Yashasvi struggled with the change to start with. “I had to turn an U19 player into a T20 player,” recalls Jwala. It took a month of struggle but once the hiccups subsided, he slowly got better. And once the improvement was sufficient, he was shifted out of the nets, and into the centre wicket.
“The boundary was very long, about 70 to 80 metres. I told him: ‘Just hit sixes, I don’t mind how many times you get out. Just hit sixes’. He had his doubts, but I kept saying ‘Whatever bad had to happen, has already happened. If you want to do something big, you’ll have to dominate attacks this way.”
Slowly but surely, Jaiswal worked on his power-hitting, waiting for normalcy to resume outside the confines of the Gorakhpur ground. And then, the BCCI announced the resumption of domestic cricket with the Syed Mushtaq Ali Trophy.
Having waited long enough, and armed with a revamped approach, he was ready to drive on the expressway again.
At a Syed Mushtaq Ali selection match, he pounded an astonishing 52-ball hundred, and called Jawala immediately: “Yeh toh kuchh alag hi ho gaya! Yeh toh gazab ho gaya, yeh kya ho gaya sir? (This is amazing, incredible, what even is this?!)’”
“That was the transformation part. Settling took time because we were doing something entirely fresh,” explains Jwala.
By next season, his game had hopped up a few levels. He was still the lean young kid touching his twenties, but the shots had a stronger punch to them, and the timing was more pronounced. It was a different Jaiswal against the quicks, confident and commanding. In IPL 2021, the strike rate went up to 148.
There was still some polishing to do before that. In a bid to expand his run-scoring areas in the powerplay, he found himself shuffling a fair bit to the off stump. It restricted his natural flow toward the off side.
“At one point, in an attempt to hit, he was getting into the line of the ball. He used to take the initial movement and go to off stump or outside against the new ball. When you do that, you don’t get room outside the off-stump to play a shot. Then you try hitting in the mid-wicket region and all. He was doing that but we fixed it before IPL 2 [his second season].

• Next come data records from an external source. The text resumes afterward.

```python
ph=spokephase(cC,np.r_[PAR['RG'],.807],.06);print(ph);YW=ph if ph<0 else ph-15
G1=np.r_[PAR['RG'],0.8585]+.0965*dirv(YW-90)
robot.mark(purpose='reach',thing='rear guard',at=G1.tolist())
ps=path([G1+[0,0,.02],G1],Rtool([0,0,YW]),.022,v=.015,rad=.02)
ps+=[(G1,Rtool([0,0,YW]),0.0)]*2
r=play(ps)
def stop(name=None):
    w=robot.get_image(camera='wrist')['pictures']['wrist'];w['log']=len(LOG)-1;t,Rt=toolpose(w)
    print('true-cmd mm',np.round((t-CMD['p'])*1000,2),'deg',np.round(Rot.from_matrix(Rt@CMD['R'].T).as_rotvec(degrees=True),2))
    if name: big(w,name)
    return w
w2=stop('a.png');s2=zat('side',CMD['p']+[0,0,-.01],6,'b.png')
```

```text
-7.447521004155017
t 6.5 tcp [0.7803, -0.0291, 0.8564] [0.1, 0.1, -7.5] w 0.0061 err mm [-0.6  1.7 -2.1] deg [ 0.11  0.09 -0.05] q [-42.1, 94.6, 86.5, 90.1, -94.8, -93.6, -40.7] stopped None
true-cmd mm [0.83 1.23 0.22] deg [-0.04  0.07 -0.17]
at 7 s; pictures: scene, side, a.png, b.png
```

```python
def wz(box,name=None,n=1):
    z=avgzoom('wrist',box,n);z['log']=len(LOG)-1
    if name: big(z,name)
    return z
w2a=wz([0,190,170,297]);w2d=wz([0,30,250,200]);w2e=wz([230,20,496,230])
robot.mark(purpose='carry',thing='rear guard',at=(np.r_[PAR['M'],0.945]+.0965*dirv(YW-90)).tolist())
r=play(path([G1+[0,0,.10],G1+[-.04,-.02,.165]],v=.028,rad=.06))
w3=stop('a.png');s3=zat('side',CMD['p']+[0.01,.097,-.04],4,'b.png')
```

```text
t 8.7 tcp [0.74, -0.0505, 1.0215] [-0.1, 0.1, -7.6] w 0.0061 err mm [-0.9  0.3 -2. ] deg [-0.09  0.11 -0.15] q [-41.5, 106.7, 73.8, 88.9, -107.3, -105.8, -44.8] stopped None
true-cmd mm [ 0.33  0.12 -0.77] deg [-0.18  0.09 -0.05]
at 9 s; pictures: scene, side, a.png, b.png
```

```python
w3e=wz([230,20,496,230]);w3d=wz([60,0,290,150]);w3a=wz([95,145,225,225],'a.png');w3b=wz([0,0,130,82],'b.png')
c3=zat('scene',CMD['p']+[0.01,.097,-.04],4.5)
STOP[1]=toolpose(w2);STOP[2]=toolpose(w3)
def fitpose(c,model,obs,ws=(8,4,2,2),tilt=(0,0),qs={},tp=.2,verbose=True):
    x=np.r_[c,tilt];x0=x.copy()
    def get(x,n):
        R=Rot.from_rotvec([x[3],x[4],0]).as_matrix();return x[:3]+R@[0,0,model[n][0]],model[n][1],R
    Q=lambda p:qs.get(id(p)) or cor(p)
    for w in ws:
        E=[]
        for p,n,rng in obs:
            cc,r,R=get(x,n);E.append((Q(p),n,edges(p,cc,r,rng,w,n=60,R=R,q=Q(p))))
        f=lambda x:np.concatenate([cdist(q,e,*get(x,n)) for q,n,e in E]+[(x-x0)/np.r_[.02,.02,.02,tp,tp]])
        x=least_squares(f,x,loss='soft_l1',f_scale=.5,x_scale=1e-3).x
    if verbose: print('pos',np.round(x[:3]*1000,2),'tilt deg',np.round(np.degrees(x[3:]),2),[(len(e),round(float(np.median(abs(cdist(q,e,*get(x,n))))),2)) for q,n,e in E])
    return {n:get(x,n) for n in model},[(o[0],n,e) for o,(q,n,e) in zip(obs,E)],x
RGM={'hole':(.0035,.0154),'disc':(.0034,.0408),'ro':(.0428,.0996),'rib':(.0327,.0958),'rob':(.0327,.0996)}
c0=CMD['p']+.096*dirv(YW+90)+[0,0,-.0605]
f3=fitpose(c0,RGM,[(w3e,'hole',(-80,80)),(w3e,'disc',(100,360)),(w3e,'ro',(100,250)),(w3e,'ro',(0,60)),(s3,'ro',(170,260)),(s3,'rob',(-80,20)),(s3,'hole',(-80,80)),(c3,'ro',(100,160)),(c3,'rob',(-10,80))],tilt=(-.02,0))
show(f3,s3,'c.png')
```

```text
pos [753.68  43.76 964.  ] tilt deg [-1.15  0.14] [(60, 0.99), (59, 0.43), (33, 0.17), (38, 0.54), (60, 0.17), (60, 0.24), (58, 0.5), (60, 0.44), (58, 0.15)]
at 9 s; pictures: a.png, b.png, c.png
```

“The foundations we laid in Gorakhpur, the runs he has scored at the domestic level, and the support of Rajasthan Royals were the reasons for his success. Ever since [head coach] Kumar Sangakkara entered, and [director of cricket] Zubin Bharucha helped…
“I must give credit to the whole Royals camp. A captain like Sanju Samson says: ‘Go be fearless, play as you want to. Don’t worry about getting out’. If a player won’t perform in this environment, where will he?”
Three IPL seasons later, Yashasvi is on the cusp of an India debut. The IPL Emerging Player trophy is just two months old, after a breakthrough season worth 625 runs, a hundred, five fifties, a strike rate of 164 and 26 sixes, more than his tally from the first three editions combined.
All that range-hitting in Gorakhpur has brought results, and yet, hasn’t broken his sublime long-format spell. Last September, he became the joint-fastest to Indian to reach 1,000 first-class runs, equalling two other Mumbai legends Rusi Modi and Amol Muzumdar (the second-highest run-getter in Ranji Trophy history, and until recently Mumbai’s coach).
At Dominica, Yashasvi could add his name to a list of India Test debutants in the West Indies, a mix of some all-time greats and some what-if careers. Given the trajectory so far, the fairytale will only be complete if, by the time he’s done, he ends up in the former category.